今度は問いかけではなく、いつかの君のために残す言葉を伝えるために。

「もし君がまたこの惑星に来ることがあったなら、僕らが初めて会った場所に来てほしい。僕はそこでずっと、君のことを待っている」

君はやはり意味が分からずに首をかしげていた。
大人達の声はもうすぐそこまで近付いていた。

「僕はもう、行かなくちゃ」

僕が手を放した時、君は何かを見ていたように思う。
そして歩き出そうとする僕を引き止めて、なぜか君は泣いたんだ。
いやいやと首を横に振りながら、やけに悲しそうに、泣いたんだ。
僕は君の涙を止めたくて、君にそっとキスをした。

今思えば自分がそんな大胆な行動をとったのはあとにも先にもあの一度きりだったと思う。
それくらい僕にとって君の存在はとても大きなものになっていた。
ほんのわずかな時間しか共有していなかったというのに、その時すでに、一生を共にしたんじゃないかと錯覚してしまうくらい君は僕の中に深く根付いてしまっていたんだ。

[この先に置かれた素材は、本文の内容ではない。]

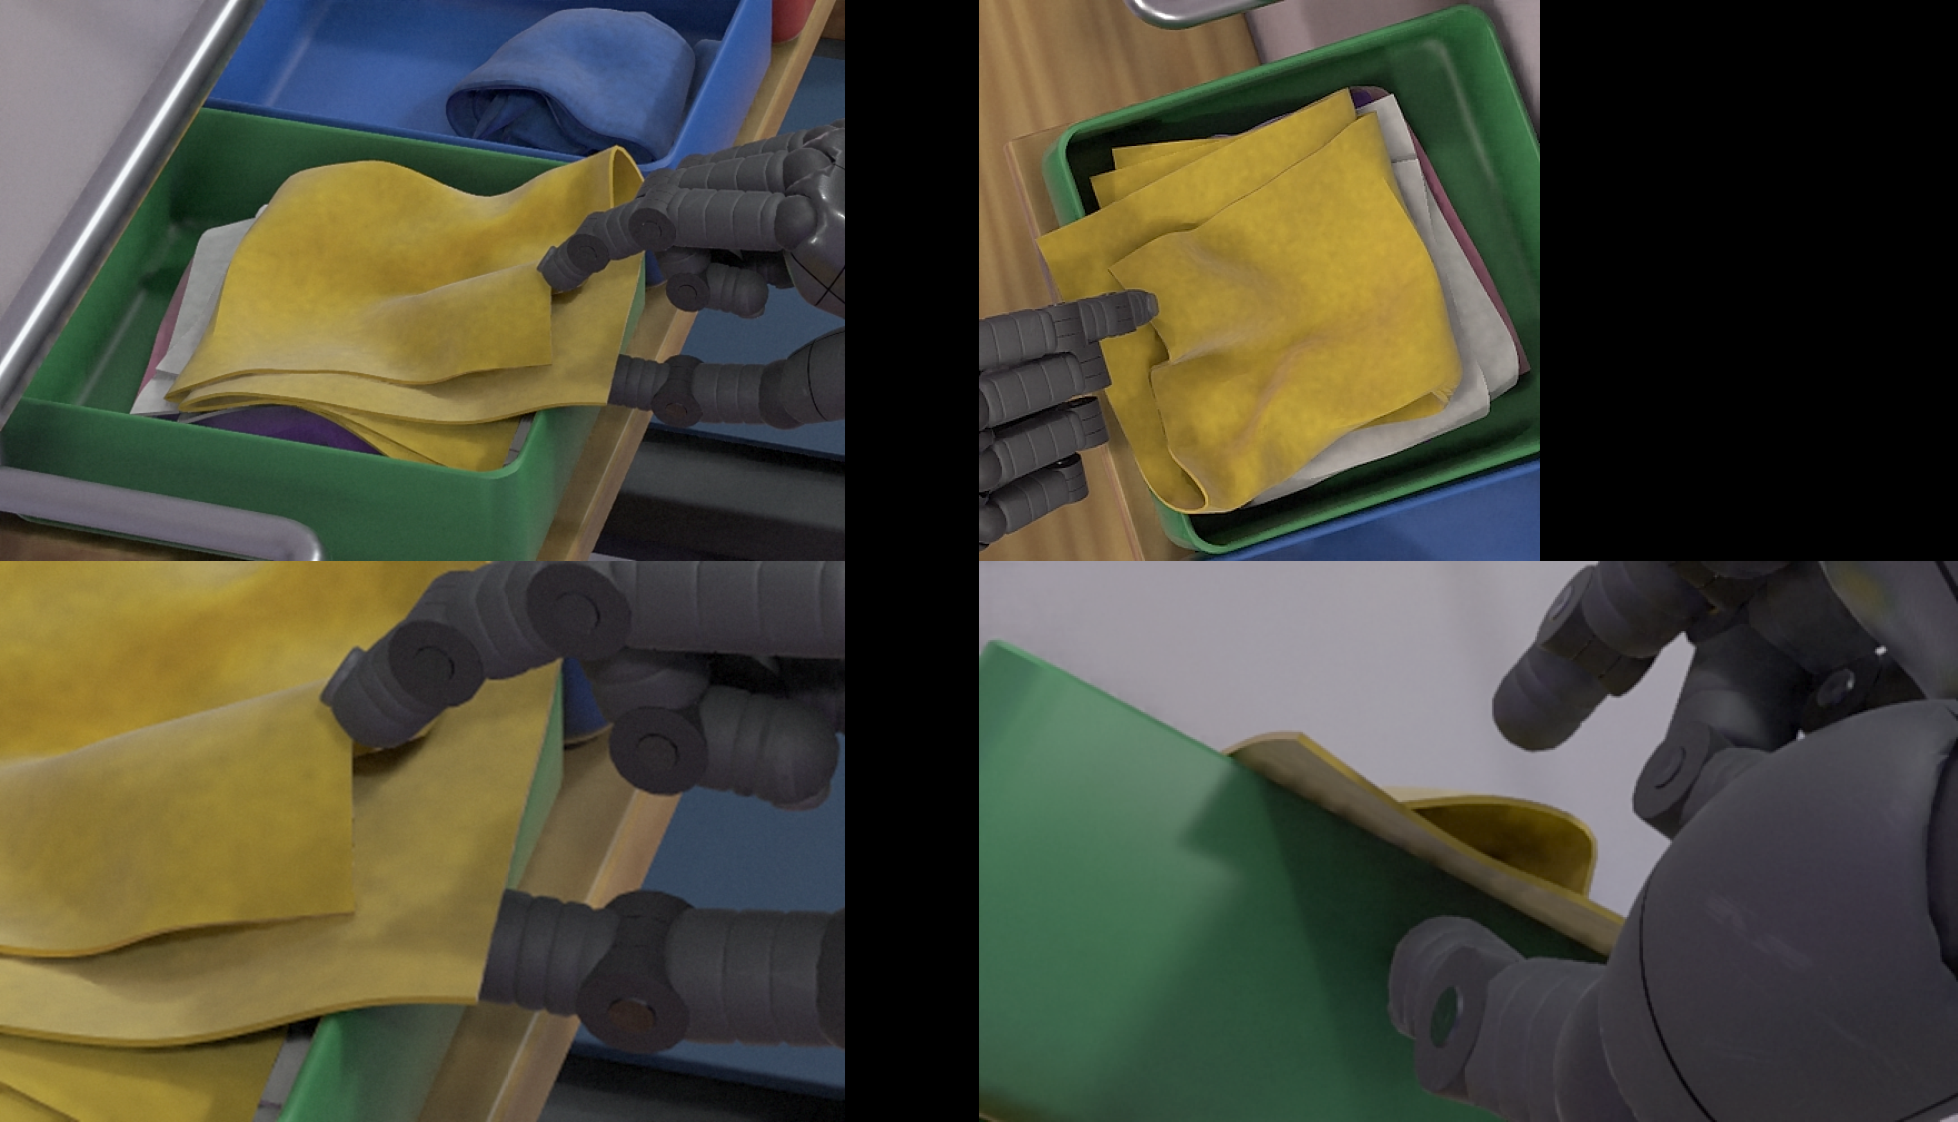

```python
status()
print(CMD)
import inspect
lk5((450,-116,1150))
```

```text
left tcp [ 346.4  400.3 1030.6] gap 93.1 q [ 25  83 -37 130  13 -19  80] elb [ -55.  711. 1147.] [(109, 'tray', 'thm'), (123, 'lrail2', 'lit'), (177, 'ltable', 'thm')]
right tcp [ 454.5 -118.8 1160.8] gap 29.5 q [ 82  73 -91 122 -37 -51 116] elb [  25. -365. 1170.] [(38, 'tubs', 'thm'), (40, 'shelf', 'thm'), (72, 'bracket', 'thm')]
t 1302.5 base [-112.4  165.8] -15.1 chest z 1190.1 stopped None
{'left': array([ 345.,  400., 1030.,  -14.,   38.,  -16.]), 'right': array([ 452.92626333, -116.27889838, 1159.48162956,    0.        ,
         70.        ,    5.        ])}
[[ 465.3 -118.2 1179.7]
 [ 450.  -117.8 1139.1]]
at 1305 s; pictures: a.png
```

僕は君のもとからいくらか離れた場所で、大人達に向かって声を上げた。
君から遠ざけるように、何度も何度も声を上げた。
大人達は僕の声に気がついて、すぐに僕を見つけてくれた。
騒ぎ立てるような声もなかったところをみると、きっと君は大丈夫だったのだろう。

駆けつけた大人達からはこっぴどく叱られてしまったのだけど、僕はあまり気に留めなかった。
君とのことは僕だけの秘密であり、僕と君とのこの秘密がある限り、僕は大丈夫な気がしていた。

翌日になって僕はまた、あの森に行ってみた。
だけどもう君はいなくて、僕達はそれっきり会うことはなかった。

君はきっと自分の住んでいた場所に帰っていったんだろうね。
寂しいけれど、それはとても正しいことなんだと思う。
だから僕は、君とまた会える日を願い、待ち続けることにした。

君が知っているだろう事実はここまでだね。